El 23 de julio de 1896, Andrés Bonifacio proclamó, en lo que se conoció como el grito de Balintawak, el comienzo de la insurrección filipina contra el poder colonial español. La rebelión no surgió de lugares remotos, sino de Manila y sus territorios circundantes, de manos de hombres ilustrados, como José Rizal, y pequeños funcionarios, como Andrés Bonifacio y Emilio Aguinaldo. A lo largo de estas páginas explicaremos cómo se extendió hasta poner en jaque al gobernador Blanco, qué fue el Katipunan y quiénes lo formaron, como tomó la ofensiva el gobernador Polavieja para conseguir derrotar a un enemigo que se mostró decidido, capaz de construir inmensas fortificaciones de campaña que a menudo hubo que tomar por medio del frío acero de las bayonetas y cómo el gobernador Primo de Rivera, el tercero en doce meses, pondría punto y final a esta primera fase de la Guerra de Filipinas. Un final engañoso y un acuerdo de paz que pronto se vería frustrado y que engendraría una guerra aún peor que terminaría por enajenar el archipiélago de manos de ambos contendientes, españoles y filipinos, al calor de la reciente ambición imperial estadounidense desatada con la Guerra de Cuba.

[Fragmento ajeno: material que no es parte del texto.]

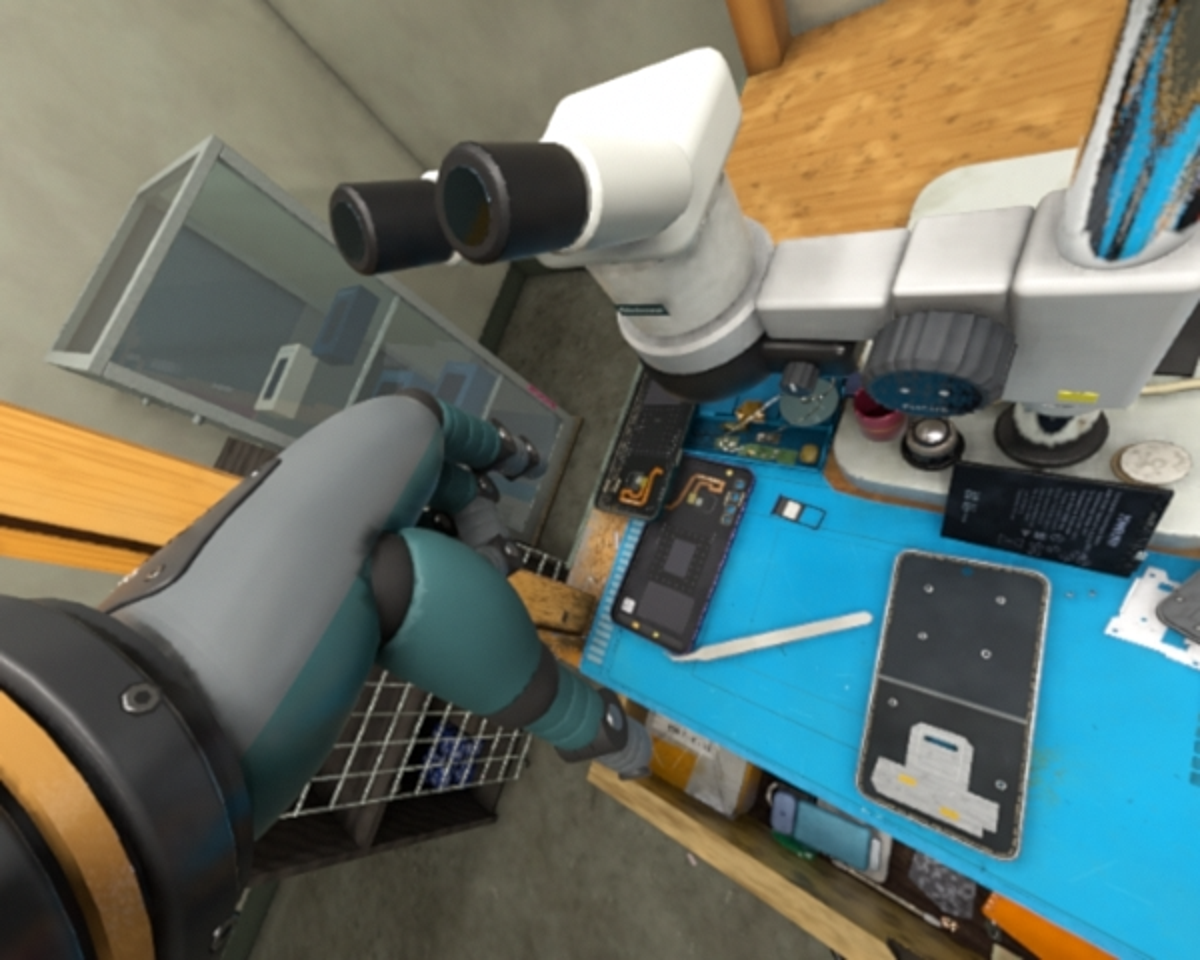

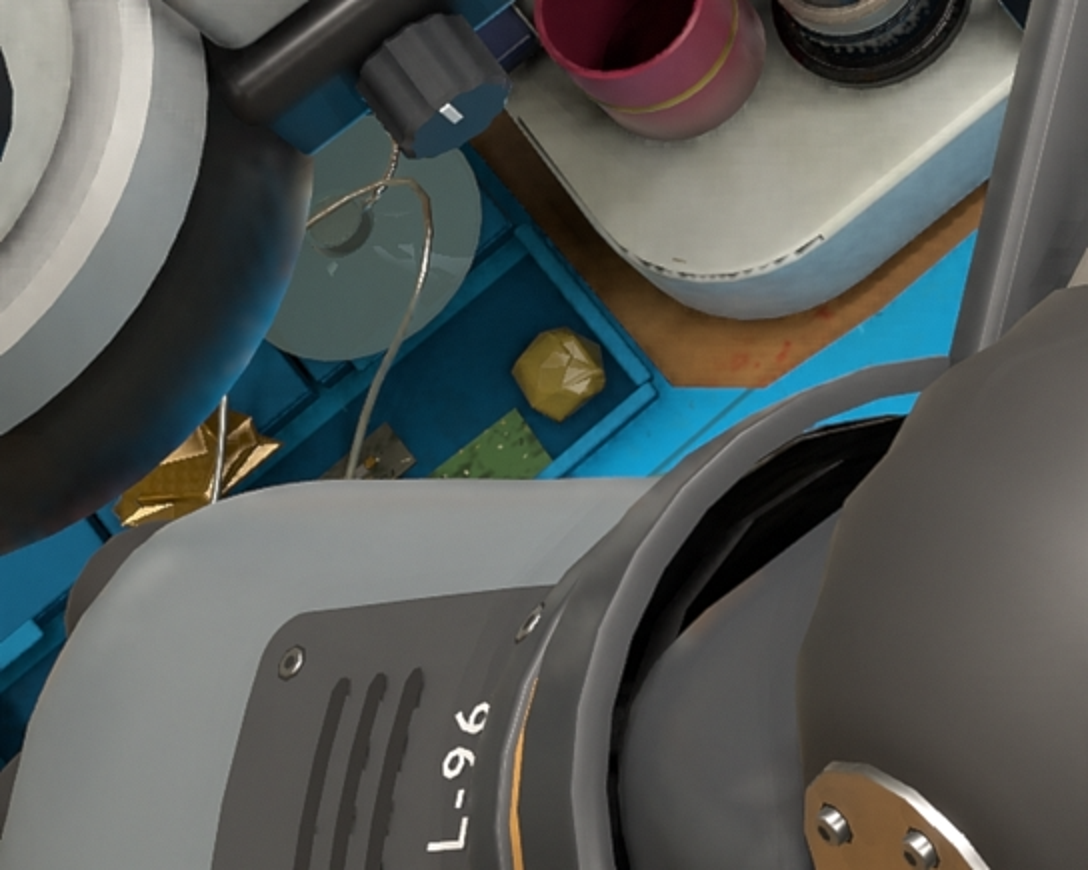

Las Filipinas españolas en el siglo XIX por Miguel Luque Talaván (Universidad Complutense de Madrid)
La situación de Filipinas durante el siglo XIX vino determinada tanto por la influencia de los procesos constituyentes peninsulares como por la situación del archipiélago, marcada por el despegue económico, la influencia de Manila como urbe y la complejidad poblacional, con comunidades –igorrotes, sultanatos malayo-mahometanos– enfrentadas a España. La base de la organización administrativa de las islas Filipinas descansaba sobre la Gobernación y Capitanía General, desde la cual se vertebró todo el sistema político-institucional hispano-filipino hasta 1898. Como máxima autoridad de la administración se encontraba la figura del gobernador y capitán general (gobernador general desde 1875). Cargo que fue adquiriendo cada vez mayor responsabilidad dadas las complejas circunstancias que rodeaban el territorio: largas distancias entre el archipiélago y la Península, constantes amenazas e inseguridad frente a fuerzas externas, necesidad de defensa permanente, obligación de tomar medidas que garantizasen la estabilidad política y la lealtad de las islas.
El Katipunan y las fuerzas armadas revolucionarias por José María Fernández Palacios (Universidad Complutense de Madrid y Asociación Española de Estudios del Pacífico)
La sociedad secreta Kataastaasang Kagalanggalang Katipunan ng mga Anak ng Bayan (“Soberana y Venerable Asociación de los Hijos del Pueblo”), conocida como Katipunan, constituyó la derivación final, independentista y partidaria de la acción directa, de la actividad asociativa y reivindicativa desarrollada durante la segunda mitad del siglo XIX por los sectores reformistas ilustrados hispano-filipinos. Descubierta su existencia en agosto de 1896, el Katipunan fue el núcleo sobre el que se organizaron las primeras fuerzas armadas revolucionarias que iniciaron la rebelión contra el gobierno español de Filipinas, lucha que fue continuada a partir de la Convención de Tejeros de marzo de 1897 bajo el liderazgo de Emilio Aguinaldo y en la que los independentistas ya contaban con una estructura de gobierno provisional que fue sustituyendo a la asociación katipunera en la dirección de la guerra. El Katipunan se estructuró en tres niveles: consejos populares que actuaban a escala municipal y eran dependientes de los consejos provinciales, a su vez subordinados a un Consejo Supremo. Cada uno de estos escalafones jerárquicos reproducía la misma estructura, con un presidente, un secretario, un fiscal, un tesorero y el denominado guardia del templo.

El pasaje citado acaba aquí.